Ao artigo 2.º, n.º 5:
“A investigação sobre presumíveis milagres faça-se separadamente da investigação sobre as virtudes ou sobre a oferta da vida ou sobre o martírio”.
Ao artigo 7.º, [A cada um dos relatores compete] n.º 1:
“Estudar, juntamente com os colaboradores externos, as causas que lhes foram encomendadas e preparar a Positio sobre as virtudes ou sobre a oferta da vida ou sobre o martírio”.
Ao artigo 13.º, n.º 2:
“Se o Congresso julgar que a causa foi instruída segundo a lei, estabelecerá a qual dos relatores se deve confiar a mesma; por sua vez, o Relator, ajudado por um colaborador externo, preparará a Positio sobre as virtudes ou sobre a oferta da vida ou sobre o martírio, segundo as regras da crítica que devem ser observadas na hagiografia”.
E o artigo 6.º procede a alterações aos seguintes artigos das “Normas a observar nas inquirições pelos bispos diocesana para as causas dos Santos”, acima referenciadas:
Ao artigo 7.º:
“A causa pode ser mais recente ou antiga; diz-se um mais recente, se o martírio ou as virtudes ou a oferta de vida do Servo de Deus podem ser comprovados por depoimentos orais de testemunhas oculares; ao invés, diz-se antiga quando as provas do martírio ou das virtudes ou da oferta da vida podem ser fornecidas apenas por fontes escritas”.
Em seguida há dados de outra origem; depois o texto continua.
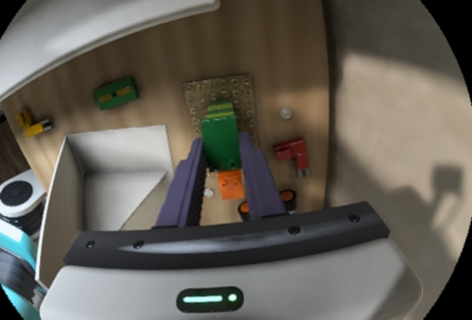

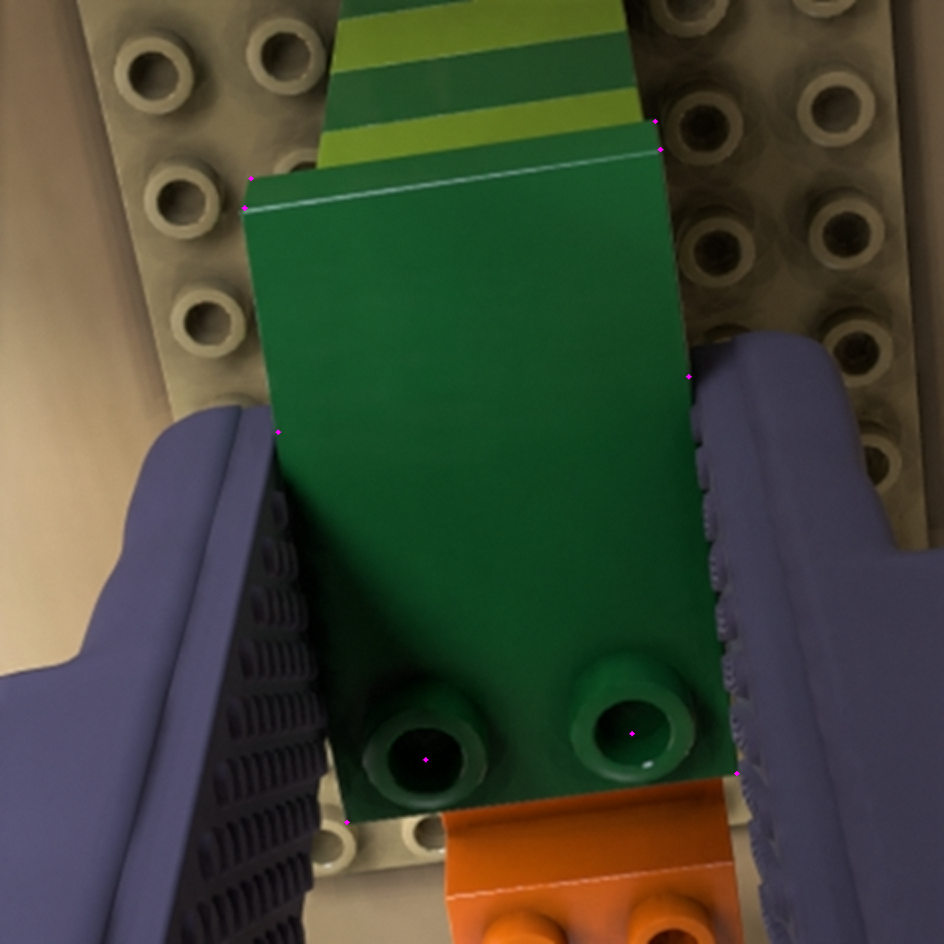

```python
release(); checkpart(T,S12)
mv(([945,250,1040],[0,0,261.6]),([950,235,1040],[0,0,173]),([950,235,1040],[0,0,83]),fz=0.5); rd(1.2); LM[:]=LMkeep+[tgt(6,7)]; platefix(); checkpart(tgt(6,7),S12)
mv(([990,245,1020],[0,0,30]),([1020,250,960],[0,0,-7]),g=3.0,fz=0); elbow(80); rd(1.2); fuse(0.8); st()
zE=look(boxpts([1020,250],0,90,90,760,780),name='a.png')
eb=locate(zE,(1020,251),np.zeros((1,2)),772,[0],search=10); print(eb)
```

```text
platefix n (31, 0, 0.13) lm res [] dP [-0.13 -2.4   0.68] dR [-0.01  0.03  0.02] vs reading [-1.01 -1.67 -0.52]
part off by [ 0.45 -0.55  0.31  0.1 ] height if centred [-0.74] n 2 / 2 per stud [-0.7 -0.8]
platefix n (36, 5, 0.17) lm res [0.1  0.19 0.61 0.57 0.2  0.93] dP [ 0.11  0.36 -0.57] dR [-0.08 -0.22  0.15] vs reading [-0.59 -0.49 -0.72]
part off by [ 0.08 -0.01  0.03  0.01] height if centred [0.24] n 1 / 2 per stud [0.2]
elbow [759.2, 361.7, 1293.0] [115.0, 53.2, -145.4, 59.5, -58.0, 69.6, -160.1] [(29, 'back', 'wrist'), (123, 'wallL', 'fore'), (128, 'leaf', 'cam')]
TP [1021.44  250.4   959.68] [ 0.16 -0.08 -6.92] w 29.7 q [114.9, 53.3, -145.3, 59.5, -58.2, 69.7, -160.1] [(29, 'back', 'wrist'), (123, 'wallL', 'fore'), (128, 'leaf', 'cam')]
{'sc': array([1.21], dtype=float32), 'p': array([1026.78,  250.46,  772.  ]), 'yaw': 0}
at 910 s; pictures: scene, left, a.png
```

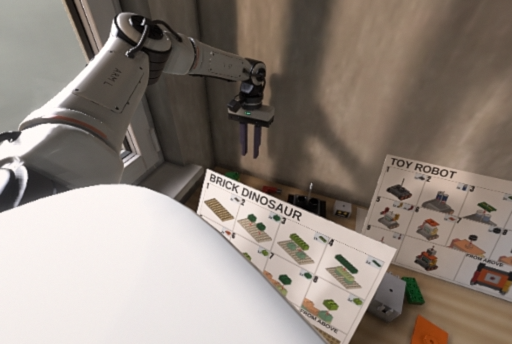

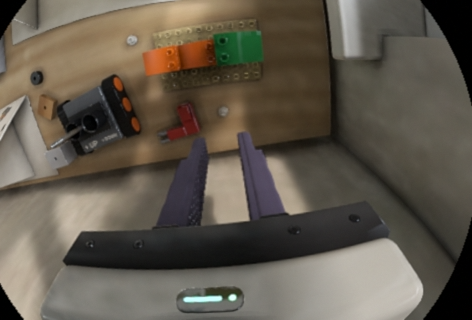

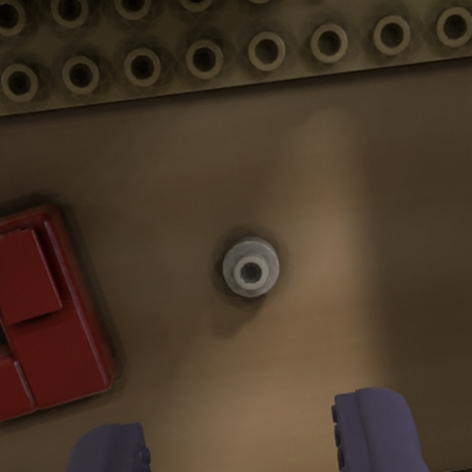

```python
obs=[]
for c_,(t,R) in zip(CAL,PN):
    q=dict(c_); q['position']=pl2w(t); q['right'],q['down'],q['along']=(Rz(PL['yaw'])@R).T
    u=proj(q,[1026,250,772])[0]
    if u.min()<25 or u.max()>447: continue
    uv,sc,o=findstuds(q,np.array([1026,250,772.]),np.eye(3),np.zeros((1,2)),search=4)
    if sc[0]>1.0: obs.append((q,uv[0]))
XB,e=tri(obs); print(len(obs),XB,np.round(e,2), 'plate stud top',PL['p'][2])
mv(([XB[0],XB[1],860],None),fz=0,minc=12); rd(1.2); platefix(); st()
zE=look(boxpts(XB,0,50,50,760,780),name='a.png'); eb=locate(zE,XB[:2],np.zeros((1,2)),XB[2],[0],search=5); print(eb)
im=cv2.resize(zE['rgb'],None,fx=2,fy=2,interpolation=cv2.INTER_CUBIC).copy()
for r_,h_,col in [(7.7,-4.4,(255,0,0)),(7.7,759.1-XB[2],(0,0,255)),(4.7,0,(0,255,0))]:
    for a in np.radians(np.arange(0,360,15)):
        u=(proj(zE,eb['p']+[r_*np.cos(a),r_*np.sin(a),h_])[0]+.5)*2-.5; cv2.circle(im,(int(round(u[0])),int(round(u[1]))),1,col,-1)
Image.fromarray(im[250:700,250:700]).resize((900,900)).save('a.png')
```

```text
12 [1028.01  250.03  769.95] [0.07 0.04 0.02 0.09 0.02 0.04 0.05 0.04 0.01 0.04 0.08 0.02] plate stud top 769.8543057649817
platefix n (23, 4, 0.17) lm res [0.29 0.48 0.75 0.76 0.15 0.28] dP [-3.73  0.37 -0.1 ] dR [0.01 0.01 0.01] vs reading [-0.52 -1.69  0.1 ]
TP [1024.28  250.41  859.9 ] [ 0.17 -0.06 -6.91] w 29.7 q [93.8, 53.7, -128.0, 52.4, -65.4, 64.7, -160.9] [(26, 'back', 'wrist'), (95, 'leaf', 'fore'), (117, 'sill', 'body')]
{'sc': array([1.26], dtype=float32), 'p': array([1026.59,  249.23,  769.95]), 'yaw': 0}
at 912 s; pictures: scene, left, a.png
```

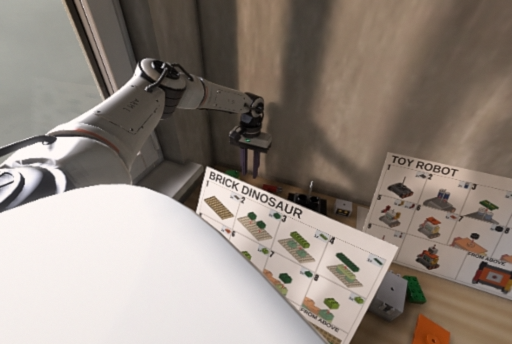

Ao artigo 10.º, [Juntamente com o libelo de demanda, o Postulador deve apresentar] n.º 1 – melhor alínea a):
“Tanto nas causas mais recentes como nas antigas, uma biografia de um certo valor histórico sobre o Servo Deus, se existir, ou, na sua falta, uma cuidada relação ordenada cronologicamente sobre a vida e atividades do próprio servo de Deus, sobre as suas virtudes ou sobre a oferta da vida ou sobre o martírio, sobre a fama da sua santidade e milagres, sem omitir o que parece contrário ou menos favorável à própria causa”.
Ao artigo 10.º, n.º 3 – melhor alínea c):
“Só nas causas mais recentes, um elenco das pessoas que possam contribuir e reconhecer a verdade sobre as virtudes ou a oferta da vida ou o martírio do Servo de Deus, bem como acerca da sua fama de santidade ou de prodígios que podem confirmá-la ou contrariá-la”.
Ao artigo 15.º, alínea a):
“Recebida a relação, o Bispo entrega ao promotor de justiça ou a um outro perito tudo o que conseguiu até àquele momento, para que este possa organizar os interrogatórios úteis indagar e fazer luz sobre a verdade acerca da vida, das virtudes ou da oferta da vida ou do martírio do servo de Deus, da fama da sua santidade ou da oferta da vida ou do martírio”.
Ao artigo 15.º, alínea b):
“Porém, nas causas antigas, os interrogatórios dizem respeito apenas à ainda vigente fama de santidade ou da oferta da vida ou do martírio e se for o caso, o culto prestado ao Servo de Deus em tempos mais recentes”.
Ao artigo 19.º:
“Para provar o martírio ou o exercício das virtudes ou a oferta da vida e a fama dos prodígios do Servo de Deus que tenha pertencido a algum Instituto de vida consagrada, uma parte notável dos testemunhos apresentados deve ser de estranhos, a não ser que, pela peculiaridade da vida do Servo de Deus, tal se torne impossível”.
Ao artigo 32.º:
“A inquirição sobre os milagres deve ser instruída separadamente da inquirição sobre as virtudes ou sobre a oferta da vida ou sobre o martírio e feita segundo as normas seguem” (vd doc em causa).
Ao artigo 36.º:
“São proibidas nas igrejas celebrações de qualquer género ou os panegíricos atinentes aos Servos de Deus cuja santidade de vida está ainda sujeita ao legítimo exame. Também fora da igreja se devem evitar aqueles atos pelos quais os fiéis possam ser falsamente induzidos a julgar que a indagação feita pelo Bispo sobre a vida e sobre as virtudes ou sobre a oferta da vida ou sobe o martírio traz consigo a certeza da futura canonização do Servo de Deus.”.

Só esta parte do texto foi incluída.